Confindustria difende Antonello Montante «Noi lottiamo la mafia, Marino farnetica»

Il vicepresidente Catanzaro: «Discredito su Istituzioni e colleghi»

Di Mario Barresi |

CATANIA. La premessa è questa: «Non meriterebbero risposta le farneticazioni di chi, confondendo il ruolo di pubblico ministero e politico di parte, getta discredito sulle istituzioni democratiche, sui rappresentanti del governo e financo sui suoi colleghi magistrati». Ma Giuseppe Catanzaro, vicepresidente vicario di Confindustria Sicilia, replica all’intervista al magistrato Nicolò Marino, pubblicata ieri su La Sicilia: «Ecco le istituzioni che hanno coperto il sistema Montante», con precisi riferimenti a ministri, procuratori, politici e imprenditori. Non è la prima volta che l’ex assessore regionale ai Rifiuti si scaglia contro i vertici di Confindustria Sicilia.
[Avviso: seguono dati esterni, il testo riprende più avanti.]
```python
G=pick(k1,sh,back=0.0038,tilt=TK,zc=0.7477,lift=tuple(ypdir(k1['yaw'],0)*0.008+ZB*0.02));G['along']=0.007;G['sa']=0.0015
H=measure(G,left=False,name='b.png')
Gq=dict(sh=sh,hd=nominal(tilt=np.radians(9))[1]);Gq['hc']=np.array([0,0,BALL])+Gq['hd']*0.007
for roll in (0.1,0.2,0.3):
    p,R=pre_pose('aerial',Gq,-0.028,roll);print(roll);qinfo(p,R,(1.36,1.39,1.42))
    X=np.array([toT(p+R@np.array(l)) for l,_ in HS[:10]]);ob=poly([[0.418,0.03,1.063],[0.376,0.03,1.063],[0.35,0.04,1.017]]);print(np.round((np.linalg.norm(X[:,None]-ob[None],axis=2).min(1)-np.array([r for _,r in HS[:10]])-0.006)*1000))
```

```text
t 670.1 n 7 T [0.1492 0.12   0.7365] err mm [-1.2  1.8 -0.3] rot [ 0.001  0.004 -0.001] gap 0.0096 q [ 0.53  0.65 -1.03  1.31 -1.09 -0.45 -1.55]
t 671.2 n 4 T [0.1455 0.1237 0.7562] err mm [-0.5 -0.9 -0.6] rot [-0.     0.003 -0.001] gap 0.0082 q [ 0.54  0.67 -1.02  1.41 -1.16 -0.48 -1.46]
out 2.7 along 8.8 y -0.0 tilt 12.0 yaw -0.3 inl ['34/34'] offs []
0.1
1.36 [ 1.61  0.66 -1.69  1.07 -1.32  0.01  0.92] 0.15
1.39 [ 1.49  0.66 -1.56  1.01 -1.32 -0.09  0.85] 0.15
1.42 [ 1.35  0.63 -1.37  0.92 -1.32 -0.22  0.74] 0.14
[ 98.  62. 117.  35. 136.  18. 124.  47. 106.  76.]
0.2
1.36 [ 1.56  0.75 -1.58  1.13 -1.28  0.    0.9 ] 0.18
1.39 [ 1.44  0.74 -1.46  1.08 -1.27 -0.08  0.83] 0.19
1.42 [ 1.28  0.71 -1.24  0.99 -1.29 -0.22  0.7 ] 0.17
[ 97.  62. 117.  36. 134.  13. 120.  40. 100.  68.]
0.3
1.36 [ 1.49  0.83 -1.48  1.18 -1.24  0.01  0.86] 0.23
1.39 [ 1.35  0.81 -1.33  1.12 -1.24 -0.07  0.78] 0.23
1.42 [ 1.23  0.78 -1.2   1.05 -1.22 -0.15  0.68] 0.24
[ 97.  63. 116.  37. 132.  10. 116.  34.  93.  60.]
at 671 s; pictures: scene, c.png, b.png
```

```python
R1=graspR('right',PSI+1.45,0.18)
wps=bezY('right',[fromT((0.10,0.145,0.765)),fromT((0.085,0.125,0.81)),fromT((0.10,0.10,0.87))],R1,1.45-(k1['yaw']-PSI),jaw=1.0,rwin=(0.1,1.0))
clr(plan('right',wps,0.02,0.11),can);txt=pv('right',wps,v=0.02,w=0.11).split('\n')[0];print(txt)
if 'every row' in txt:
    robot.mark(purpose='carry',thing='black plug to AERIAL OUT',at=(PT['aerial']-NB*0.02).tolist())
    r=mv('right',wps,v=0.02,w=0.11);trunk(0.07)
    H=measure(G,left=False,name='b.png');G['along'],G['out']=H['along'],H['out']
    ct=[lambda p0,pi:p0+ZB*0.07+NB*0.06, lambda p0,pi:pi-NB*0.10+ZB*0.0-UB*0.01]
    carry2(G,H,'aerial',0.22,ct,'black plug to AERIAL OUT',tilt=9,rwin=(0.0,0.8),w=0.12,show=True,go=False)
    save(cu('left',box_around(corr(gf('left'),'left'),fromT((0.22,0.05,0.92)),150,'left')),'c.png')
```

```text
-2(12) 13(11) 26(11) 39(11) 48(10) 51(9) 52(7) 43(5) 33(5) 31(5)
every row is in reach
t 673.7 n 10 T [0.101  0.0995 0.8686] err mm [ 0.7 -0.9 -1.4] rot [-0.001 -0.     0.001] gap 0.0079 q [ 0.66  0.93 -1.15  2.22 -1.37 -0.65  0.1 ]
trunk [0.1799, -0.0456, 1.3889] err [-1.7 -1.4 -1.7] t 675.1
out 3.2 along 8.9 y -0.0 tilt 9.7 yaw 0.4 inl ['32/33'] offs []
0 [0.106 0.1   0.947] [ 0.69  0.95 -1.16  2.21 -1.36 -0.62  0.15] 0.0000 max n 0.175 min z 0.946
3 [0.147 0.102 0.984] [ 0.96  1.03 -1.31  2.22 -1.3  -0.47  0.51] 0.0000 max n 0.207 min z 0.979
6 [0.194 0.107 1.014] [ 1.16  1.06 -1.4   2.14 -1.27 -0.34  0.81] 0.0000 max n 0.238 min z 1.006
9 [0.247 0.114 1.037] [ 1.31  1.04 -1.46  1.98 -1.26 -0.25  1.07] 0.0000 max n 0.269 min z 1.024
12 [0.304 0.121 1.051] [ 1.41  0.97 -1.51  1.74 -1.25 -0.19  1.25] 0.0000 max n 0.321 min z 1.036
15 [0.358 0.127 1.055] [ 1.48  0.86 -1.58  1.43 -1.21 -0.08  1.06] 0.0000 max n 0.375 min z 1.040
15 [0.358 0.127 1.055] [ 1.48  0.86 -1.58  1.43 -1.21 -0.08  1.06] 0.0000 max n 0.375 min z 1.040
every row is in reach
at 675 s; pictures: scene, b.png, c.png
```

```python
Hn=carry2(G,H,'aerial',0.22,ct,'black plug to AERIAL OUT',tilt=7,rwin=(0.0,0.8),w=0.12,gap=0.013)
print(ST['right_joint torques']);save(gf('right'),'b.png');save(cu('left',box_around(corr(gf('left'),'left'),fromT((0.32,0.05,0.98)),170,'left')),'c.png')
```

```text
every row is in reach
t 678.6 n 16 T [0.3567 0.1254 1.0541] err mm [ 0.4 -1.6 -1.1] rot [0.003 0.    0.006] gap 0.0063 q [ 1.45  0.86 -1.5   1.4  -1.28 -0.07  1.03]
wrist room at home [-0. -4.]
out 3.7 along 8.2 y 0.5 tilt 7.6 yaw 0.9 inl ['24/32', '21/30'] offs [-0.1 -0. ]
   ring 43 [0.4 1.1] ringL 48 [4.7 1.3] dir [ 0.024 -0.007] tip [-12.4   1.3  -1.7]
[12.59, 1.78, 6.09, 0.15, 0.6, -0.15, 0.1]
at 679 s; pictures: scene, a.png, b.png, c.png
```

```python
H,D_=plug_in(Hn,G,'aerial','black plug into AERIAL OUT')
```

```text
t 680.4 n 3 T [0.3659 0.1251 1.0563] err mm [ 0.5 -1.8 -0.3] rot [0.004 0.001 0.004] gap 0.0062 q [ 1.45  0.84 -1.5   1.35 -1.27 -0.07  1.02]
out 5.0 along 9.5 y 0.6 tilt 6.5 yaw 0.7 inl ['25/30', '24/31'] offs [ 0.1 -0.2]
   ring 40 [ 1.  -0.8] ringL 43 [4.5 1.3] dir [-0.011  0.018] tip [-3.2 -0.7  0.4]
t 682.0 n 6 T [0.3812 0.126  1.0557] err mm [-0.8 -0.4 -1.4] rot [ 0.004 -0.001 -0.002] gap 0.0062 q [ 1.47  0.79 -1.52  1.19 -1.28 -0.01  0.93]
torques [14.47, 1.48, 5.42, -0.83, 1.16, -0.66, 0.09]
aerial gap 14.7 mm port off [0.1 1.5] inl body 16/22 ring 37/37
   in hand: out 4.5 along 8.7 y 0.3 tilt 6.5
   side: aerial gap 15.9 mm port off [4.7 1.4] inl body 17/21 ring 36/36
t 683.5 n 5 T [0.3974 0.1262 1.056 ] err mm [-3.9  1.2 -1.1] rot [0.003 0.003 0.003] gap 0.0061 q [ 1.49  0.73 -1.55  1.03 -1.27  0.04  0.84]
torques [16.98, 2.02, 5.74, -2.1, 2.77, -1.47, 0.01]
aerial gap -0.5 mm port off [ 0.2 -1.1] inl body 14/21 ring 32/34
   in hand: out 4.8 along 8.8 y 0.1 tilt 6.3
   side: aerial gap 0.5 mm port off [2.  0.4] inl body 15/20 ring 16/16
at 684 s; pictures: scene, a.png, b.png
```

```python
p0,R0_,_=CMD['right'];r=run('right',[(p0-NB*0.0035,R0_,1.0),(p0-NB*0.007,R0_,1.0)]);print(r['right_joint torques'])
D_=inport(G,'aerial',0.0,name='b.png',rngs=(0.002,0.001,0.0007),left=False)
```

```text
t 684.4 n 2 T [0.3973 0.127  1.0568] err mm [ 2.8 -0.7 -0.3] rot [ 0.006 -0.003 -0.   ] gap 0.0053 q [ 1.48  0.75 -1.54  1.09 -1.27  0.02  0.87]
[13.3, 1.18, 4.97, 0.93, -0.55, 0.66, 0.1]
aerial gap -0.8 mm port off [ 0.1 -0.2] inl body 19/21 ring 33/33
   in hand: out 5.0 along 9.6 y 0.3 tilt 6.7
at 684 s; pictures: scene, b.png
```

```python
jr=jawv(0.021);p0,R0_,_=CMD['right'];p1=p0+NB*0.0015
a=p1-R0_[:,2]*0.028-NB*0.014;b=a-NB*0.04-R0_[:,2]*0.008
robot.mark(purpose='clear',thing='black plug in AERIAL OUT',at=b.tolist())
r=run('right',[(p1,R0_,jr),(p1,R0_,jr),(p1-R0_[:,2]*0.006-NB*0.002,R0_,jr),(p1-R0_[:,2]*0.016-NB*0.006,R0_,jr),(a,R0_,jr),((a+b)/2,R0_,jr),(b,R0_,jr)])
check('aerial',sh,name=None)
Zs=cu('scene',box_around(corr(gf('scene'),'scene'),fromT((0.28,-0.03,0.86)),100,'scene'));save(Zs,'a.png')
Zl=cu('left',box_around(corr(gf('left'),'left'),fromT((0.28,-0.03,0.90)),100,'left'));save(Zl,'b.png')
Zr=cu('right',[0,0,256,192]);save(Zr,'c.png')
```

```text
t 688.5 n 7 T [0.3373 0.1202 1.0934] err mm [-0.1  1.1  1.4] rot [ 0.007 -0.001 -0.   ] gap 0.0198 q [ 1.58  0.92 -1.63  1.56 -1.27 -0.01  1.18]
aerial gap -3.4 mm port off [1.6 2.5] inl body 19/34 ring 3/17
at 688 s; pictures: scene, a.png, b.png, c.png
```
«Per simili affermazioni calunniose – ricorda Catanzaro – il politico Nicolò Marino è stato già querelato e citato in giudizio. La Procura della Repubblica di Palermo ne ha già chiesto il processo per diffamazione, ed è attualmente in corso. Continueremo, in tutte le sedi, a dimostrare la falsità e la strumentalità di quanto affermato dal politico Marino».

Gli industriali siciliani fanno quadrato attorno al loro presidente, coinvolto in indagini per mafia: «È allarmante, invece, il lucido tentativo di colpire e delegittimare il ruolo di Confindustria Sicilia e del suo presidente, Antonello Montante, attraverso l’uso strumentale della notizia dell’esistenza di un procedimento penale presso la Procura di Caltanissetta, millantando incredibili sinergie con gli stessi investigatori nella ricerca di soggetti che possano contribuire nel tentativo di isolare e infangare il presidente Montante».

Catanzaro viene subito al punto: «Il “sistema Montante”, come dimostra la storia di questi ultimi vent’anni è solo la scelta operata da tutta Confindustria di reagire con forza al sistema mafioso attraverso una costante e giornaliera iniziativa di denuncia contro la presenza della mafia nel mercato, assistendo e accompagnando decine di imprenditori nella denuncia contro il racket, la stipula di protocolli di legalità che hanno reso più efficaci e penetranti i controlli antimafia, l’adozione di codici etici, le costituzioni di parte civile nei confronti della criminalità organizzata, nella ferma volontà di estendere tali iniziative contro il fenomeno della corruzione».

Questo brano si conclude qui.